Distribution of the random variable $W=\frac{2}{3} \sum_{i=1}^{20}|X_i-2|$ is

Question

Let $X_1, \ldots, X_{20}$ be independent and identically distributed random variables with the common probability density function

$$ f(x) = \frac{1}{6} e^{-\frac{|x-2|}{3}}, \qquad -\infty < x < \infty. $$

Then distribution of the random variable $W=\frac{2}{3}\sum_{i=1}^{20}|X_i-2|$ is?

I proceeded this way:

$$ f(x) = \frac{1}{3} e^{-\frac{|x-2|}{3}}, \qquad x > 0. $$

$Y=|X-2|$ follow $\mathrm{Gamma}(1,\frac{1}{3})$, and we know if $X$ follows $\mathrm{Gamma}( \alpha , \lambda )$ then $2\lambda X$ follows $\chi^2(2\alpha)$.

This means $\frac{2}{3} Y$ follows $\chi^2(2)$.

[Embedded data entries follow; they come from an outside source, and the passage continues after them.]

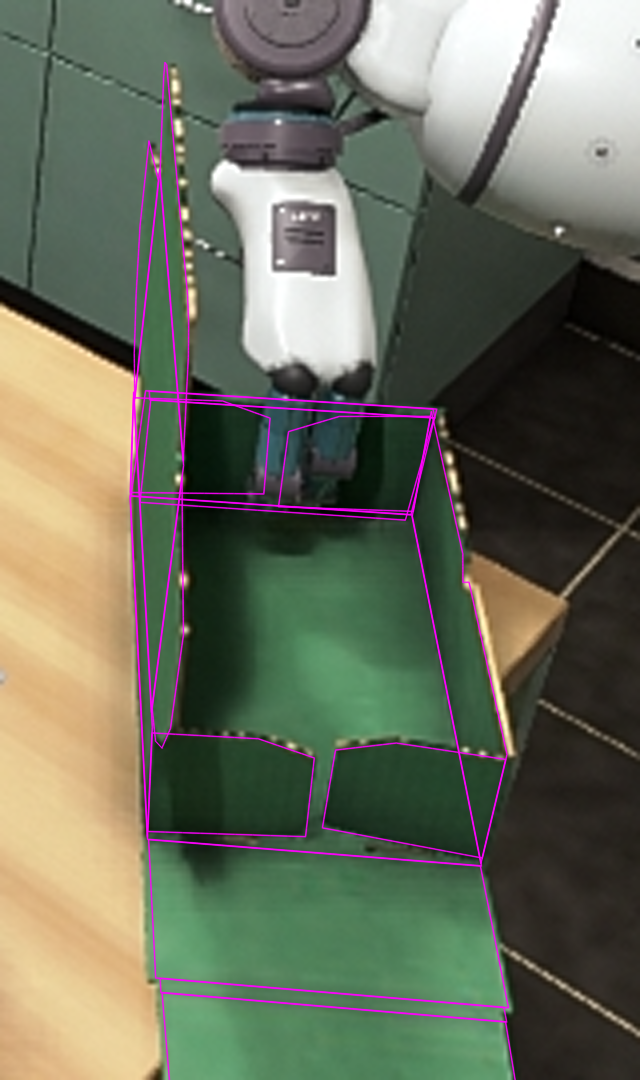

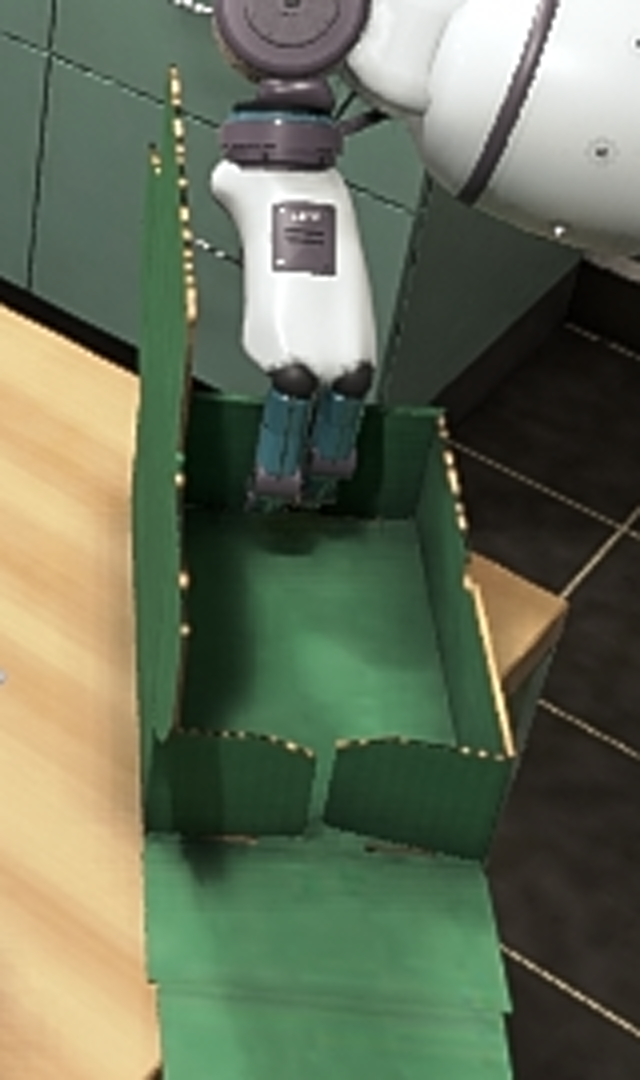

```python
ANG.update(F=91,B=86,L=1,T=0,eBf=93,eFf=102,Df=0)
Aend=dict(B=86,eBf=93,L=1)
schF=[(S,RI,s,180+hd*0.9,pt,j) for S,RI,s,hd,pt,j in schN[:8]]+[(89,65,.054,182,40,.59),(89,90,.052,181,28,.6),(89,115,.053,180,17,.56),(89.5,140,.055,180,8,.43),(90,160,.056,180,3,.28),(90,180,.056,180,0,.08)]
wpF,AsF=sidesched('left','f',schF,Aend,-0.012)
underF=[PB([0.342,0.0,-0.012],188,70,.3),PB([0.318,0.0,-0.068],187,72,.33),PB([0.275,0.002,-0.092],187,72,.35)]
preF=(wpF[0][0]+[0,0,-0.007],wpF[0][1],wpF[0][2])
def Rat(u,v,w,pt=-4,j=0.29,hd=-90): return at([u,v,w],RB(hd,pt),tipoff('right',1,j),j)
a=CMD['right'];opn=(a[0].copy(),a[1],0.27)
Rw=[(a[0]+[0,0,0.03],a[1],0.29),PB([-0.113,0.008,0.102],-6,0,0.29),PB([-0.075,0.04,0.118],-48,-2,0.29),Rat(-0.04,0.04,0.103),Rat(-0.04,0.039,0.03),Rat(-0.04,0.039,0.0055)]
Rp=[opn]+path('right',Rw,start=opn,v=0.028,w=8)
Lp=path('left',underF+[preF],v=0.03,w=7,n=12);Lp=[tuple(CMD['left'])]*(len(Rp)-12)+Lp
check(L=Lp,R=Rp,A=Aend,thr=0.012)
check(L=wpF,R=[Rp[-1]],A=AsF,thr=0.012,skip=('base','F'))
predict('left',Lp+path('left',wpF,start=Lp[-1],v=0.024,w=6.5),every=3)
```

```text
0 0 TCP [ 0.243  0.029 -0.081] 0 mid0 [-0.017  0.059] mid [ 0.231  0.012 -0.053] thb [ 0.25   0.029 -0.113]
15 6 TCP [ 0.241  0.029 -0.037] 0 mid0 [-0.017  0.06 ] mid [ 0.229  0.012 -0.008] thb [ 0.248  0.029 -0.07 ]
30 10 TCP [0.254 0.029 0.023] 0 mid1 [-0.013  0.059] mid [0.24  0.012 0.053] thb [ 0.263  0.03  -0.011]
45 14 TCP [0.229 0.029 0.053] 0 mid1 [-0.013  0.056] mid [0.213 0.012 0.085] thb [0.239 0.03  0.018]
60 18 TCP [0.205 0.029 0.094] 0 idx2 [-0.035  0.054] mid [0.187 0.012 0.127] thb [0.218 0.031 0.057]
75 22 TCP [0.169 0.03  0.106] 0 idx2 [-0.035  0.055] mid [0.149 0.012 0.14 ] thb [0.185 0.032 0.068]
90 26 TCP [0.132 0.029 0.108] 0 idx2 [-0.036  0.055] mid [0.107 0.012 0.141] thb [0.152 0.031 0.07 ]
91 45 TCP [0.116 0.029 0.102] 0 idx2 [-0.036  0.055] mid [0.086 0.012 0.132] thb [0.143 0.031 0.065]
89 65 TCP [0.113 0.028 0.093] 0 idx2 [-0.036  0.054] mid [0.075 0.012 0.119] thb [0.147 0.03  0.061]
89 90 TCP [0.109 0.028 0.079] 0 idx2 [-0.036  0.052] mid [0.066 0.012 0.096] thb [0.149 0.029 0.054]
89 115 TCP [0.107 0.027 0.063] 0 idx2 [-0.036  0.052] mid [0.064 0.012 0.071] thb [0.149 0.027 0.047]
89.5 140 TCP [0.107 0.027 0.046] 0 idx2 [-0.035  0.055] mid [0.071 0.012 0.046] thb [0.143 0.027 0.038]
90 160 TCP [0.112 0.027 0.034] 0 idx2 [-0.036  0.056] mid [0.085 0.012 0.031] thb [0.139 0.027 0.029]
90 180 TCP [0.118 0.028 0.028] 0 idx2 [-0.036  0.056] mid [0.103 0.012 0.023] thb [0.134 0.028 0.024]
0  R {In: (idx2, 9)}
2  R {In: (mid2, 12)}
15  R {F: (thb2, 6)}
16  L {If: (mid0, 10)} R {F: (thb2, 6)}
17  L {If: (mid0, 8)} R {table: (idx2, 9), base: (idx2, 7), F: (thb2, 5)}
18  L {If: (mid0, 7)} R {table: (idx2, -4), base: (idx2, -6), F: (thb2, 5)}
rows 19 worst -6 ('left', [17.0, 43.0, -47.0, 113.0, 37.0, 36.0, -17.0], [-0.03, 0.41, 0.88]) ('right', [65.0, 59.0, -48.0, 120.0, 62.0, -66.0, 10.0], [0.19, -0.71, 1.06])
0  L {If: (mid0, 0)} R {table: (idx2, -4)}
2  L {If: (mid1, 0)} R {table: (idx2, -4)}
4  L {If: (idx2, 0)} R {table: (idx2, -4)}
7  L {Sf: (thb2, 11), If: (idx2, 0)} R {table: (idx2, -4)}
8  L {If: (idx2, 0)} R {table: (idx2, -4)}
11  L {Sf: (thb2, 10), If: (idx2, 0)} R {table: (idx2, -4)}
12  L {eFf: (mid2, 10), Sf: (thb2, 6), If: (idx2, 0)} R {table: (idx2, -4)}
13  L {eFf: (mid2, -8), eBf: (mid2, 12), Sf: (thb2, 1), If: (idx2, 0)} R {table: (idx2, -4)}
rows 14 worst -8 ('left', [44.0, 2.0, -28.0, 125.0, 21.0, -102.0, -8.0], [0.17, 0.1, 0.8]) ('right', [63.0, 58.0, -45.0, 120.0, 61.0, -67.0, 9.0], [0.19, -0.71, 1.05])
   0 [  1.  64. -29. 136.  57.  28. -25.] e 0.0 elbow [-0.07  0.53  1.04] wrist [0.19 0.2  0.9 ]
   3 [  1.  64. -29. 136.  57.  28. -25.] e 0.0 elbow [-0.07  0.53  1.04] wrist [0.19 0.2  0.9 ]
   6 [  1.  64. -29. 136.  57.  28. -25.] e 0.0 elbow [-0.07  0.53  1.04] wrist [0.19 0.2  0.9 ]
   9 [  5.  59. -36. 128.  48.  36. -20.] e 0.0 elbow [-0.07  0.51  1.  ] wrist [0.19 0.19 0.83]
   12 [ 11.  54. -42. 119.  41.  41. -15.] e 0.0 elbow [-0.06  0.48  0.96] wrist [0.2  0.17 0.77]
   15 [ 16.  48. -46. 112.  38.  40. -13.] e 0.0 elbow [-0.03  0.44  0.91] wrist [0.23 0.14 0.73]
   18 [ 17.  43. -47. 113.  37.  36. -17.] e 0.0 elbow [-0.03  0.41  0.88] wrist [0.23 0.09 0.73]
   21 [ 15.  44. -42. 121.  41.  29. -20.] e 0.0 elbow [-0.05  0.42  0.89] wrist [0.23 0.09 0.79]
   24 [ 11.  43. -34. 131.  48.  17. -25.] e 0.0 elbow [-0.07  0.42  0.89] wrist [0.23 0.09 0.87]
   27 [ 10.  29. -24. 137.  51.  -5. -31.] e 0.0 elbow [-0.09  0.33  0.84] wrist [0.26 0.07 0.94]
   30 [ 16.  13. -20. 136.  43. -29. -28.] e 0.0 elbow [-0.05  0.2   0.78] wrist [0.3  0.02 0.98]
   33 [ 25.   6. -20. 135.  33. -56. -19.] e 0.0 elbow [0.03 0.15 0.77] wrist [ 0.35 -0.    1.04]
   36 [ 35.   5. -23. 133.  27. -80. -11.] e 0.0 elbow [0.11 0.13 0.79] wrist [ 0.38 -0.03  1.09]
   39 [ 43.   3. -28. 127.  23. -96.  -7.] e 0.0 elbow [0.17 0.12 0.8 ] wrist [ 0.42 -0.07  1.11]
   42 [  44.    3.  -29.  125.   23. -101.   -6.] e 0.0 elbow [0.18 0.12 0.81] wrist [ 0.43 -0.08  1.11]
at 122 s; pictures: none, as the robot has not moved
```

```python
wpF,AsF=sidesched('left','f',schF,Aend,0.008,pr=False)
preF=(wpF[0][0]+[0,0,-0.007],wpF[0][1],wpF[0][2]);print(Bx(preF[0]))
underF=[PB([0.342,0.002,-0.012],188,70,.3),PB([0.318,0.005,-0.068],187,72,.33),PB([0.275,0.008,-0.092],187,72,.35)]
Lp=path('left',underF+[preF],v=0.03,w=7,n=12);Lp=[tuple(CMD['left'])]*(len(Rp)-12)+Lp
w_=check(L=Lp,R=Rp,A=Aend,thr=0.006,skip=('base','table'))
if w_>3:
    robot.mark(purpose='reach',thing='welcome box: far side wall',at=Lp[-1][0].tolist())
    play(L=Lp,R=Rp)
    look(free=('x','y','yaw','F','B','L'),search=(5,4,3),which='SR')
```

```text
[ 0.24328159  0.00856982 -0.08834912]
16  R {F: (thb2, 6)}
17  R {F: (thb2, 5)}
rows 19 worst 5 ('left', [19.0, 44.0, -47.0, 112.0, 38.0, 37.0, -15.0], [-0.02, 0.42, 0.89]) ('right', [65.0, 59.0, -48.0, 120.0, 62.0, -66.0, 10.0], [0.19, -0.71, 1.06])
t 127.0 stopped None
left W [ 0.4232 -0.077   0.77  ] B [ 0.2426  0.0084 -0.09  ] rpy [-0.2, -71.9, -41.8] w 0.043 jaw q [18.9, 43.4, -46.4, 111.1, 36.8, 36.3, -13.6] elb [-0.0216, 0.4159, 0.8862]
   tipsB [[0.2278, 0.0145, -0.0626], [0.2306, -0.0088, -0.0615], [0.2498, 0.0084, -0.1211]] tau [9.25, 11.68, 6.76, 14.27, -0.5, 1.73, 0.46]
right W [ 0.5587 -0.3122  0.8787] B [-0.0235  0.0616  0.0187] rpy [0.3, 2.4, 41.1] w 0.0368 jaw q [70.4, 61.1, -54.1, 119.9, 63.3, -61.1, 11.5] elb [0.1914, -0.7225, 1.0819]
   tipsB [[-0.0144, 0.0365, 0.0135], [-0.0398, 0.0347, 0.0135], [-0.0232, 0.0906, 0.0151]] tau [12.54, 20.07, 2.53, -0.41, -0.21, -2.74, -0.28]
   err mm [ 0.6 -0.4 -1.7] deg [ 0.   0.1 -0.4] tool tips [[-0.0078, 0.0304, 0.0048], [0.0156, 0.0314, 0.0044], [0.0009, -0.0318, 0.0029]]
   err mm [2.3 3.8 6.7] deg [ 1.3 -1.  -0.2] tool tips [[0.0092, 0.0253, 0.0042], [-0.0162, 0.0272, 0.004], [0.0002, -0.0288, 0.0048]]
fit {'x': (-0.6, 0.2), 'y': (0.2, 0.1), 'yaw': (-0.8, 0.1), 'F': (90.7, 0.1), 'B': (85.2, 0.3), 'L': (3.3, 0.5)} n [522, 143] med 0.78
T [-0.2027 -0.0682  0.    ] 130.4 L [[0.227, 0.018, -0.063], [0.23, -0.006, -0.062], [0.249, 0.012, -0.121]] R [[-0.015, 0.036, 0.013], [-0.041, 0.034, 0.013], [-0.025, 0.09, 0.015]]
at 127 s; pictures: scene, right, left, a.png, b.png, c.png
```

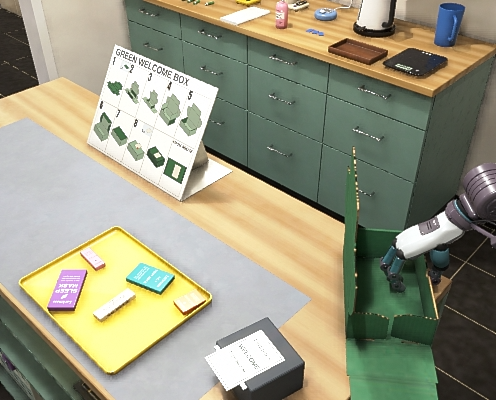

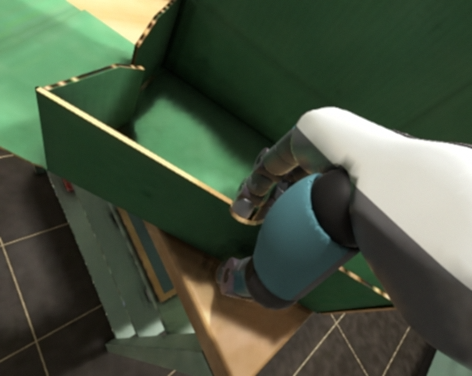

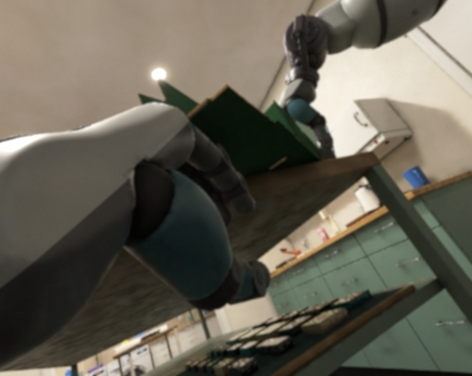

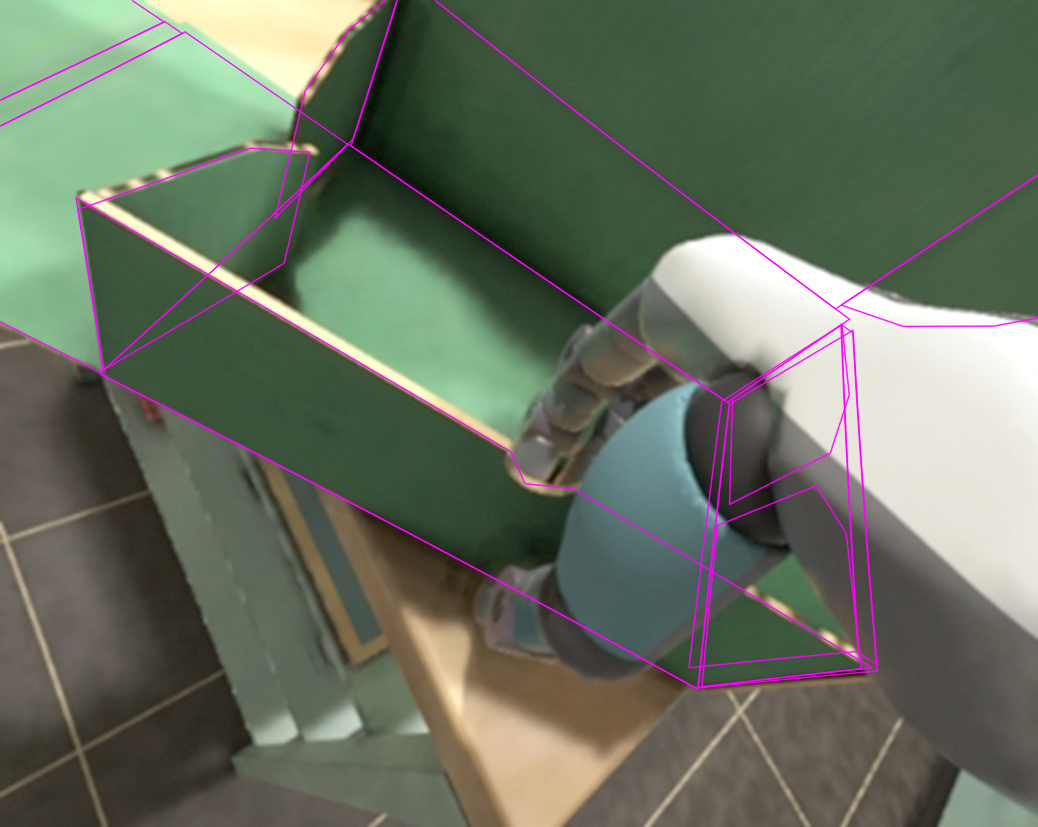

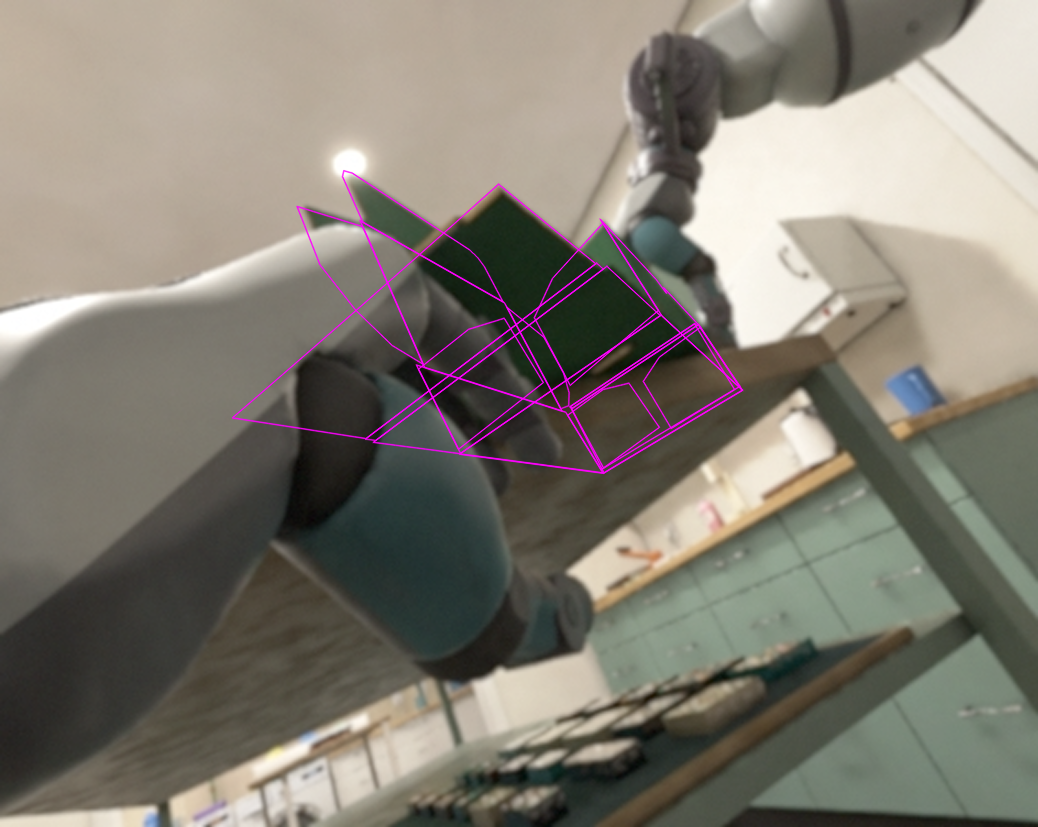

So my answer is $\chi^2(40)$. But answer to this question is $\chi^2(20)$.

Answer 1

Such things are mechanized nowadays. For example, the code of Mathematica 13.1

k = ProbabilityDistribution[1/6*Exp[-RealAbs[x - 2]/3], {x, -Infinity, Infinity}];
Probability[2/3*Sum[RealAbs[z[j] - 2], {j, 1, 5}] < x, 
Table[z[j] \[Distributed] k, {j, 1, 5}]]

produces $$\frac{1}{384} e^{-\frac{x}{2}} \left(-x^4-8 x^3-48 x^2-192 x+384 e^{x/2}-384\right), x>0, $$ and $0$ otherwise for the CDF. It takes approximately half an hour. If you have many time, try it with $20$ instead of $5$.